Il est d’ailleurs possible, avant une consultation référendaire du type oui/non, de prévoir le résultat d’avance à peu de choses près, notamment à l’aide de sondages d’opinion. Il va de soi que de tels référendums ne devraient être organisés que si des études préalables réalisées au bon moment, montrent de bonnes chances d’obtenir des résultats positifs. Dans le cas contraire, si l’on pressent que le non va l’emporter, il faudra chercher une voie plus classique pour entériner un accord, celle des décisions prises par chacun des gouvernements sans consultation des populations. Dans ce cas la tâche des deux gouvernements, qui se heurteront probablement à de fortes oppositions, serait plus difficile. La paix serait certainement bien mieux consolidée par un double référendum. Il y a là une voie qui mériterait être tentée.

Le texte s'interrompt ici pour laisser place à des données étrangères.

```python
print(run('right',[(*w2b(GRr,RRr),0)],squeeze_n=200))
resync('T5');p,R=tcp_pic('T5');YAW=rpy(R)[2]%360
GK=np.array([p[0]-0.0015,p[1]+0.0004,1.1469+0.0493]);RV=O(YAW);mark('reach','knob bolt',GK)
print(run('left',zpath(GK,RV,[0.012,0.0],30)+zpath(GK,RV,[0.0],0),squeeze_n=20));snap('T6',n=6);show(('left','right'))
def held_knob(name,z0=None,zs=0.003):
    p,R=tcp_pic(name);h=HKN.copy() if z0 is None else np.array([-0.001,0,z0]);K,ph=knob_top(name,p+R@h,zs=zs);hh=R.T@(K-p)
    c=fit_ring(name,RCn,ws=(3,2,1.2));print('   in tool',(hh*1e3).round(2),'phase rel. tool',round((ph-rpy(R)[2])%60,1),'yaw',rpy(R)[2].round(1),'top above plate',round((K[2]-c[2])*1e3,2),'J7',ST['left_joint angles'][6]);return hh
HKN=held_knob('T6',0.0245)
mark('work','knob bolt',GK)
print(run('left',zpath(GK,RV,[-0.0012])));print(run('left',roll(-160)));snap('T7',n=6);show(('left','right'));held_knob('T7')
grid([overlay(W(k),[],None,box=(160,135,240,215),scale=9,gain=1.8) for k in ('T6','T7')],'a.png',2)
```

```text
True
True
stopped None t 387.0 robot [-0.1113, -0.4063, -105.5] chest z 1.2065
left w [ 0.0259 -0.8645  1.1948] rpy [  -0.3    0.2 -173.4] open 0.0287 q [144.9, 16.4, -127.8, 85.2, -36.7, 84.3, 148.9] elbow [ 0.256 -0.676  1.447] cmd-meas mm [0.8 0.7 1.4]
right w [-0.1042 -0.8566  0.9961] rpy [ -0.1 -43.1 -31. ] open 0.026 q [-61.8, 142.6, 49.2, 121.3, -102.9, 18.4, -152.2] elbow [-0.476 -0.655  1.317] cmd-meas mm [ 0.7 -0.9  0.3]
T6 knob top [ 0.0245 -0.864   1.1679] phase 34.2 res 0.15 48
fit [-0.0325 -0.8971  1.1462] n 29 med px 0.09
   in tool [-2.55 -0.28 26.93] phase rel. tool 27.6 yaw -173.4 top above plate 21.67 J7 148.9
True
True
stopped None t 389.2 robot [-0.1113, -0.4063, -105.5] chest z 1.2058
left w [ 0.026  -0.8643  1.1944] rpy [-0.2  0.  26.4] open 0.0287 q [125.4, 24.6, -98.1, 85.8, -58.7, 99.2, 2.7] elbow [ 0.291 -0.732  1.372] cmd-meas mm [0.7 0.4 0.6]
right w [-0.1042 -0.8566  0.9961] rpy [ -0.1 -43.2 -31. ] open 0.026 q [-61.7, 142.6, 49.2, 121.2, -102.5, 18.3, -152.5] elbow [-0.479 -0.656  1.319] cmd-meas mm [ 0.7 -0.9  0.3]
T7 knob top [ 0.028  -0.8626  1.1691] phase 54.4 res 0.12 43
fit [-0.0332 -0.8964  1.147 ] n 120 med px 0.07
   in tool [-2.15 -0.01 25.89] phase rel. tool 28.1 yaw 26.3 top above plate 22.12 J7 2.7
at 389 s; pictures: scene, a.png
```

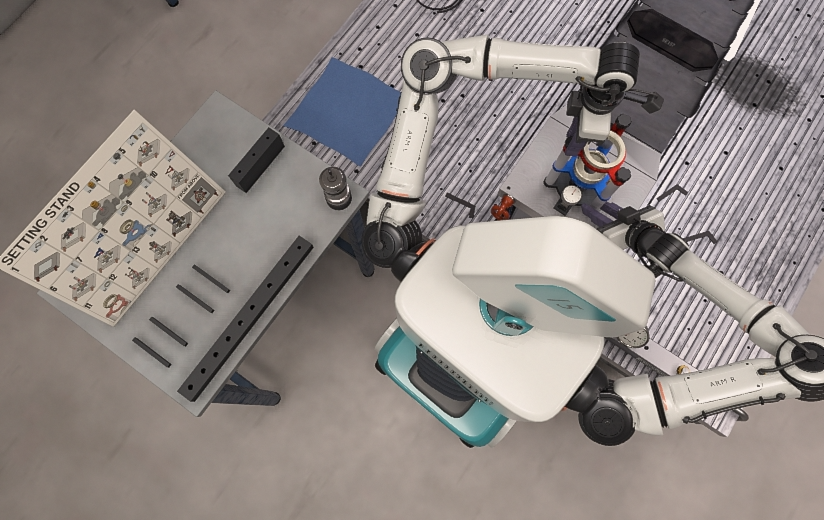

«AVOIR LE PESSIMISME DE L’INTELLIGENCE ET L’OPTIMISME DE LA VOLONTE »

ANTONIO GRAMSCI

(1) Bureau Central des Statistiques de l’Etat d’Israël / 2022

(2) L’état d’esprit dans les territoires est aussi illustré par le fait qu’un personnage comme Marwan Barghouti,résistant palestinien de l’OLP, emprisonné par Israël depuis 2002 pour avoir tué des Israéliens, soit toujours considéré comme un héros. Il est cité parmi les personnalités qui pourraient succéder à Abbas. Que quelqu’un désigné par les Israéliens de « terroriste » figure parmi les principaux candidats à la direction des Palestiniens, en dit long. Après des années d’humiliation un « héros de la résistance »  pourrait apporter aux palestiniens un peu de fierté, et faire aussi en sorte que les concessions palestiniennes inévitables ne soient pas qualifiées de trahison.

(3) Le cas de Gaza où le Hamas une fois élu, a poursuivi son projet de destruction d’Israël et lancé ses roquettes sur leurs villes, malgré l’évacuation totale de l’enclave, est souvent donné en exemple par les Israéliens. Ils craignent que cela reproduise à partir de la Cisjordanie, qui n’est qu’à quelques kilomètres des grandes villes israéliennes.

(4) A ce propos on rappelle souvent la paix signée entre Israël et L’Egypte après le guerre dite de Kippour en 1973, où le Président Sadate avait pu reconnaître son voisin, Israélien seulement parce que l’Egypte avait obtenu des premiers succès militaires sur le terrain. D’après le Washington Post, Kissinger aurait même retardé les livraisons d’armes à Israël afin que l’Egypte obtienne ces succès au début de la guerre.

(5) Sondage réalisé par AWRAD à Gaza et en Cisjordanie du 31 octobre au 7 novembre 2023 auprès de 668 personnes.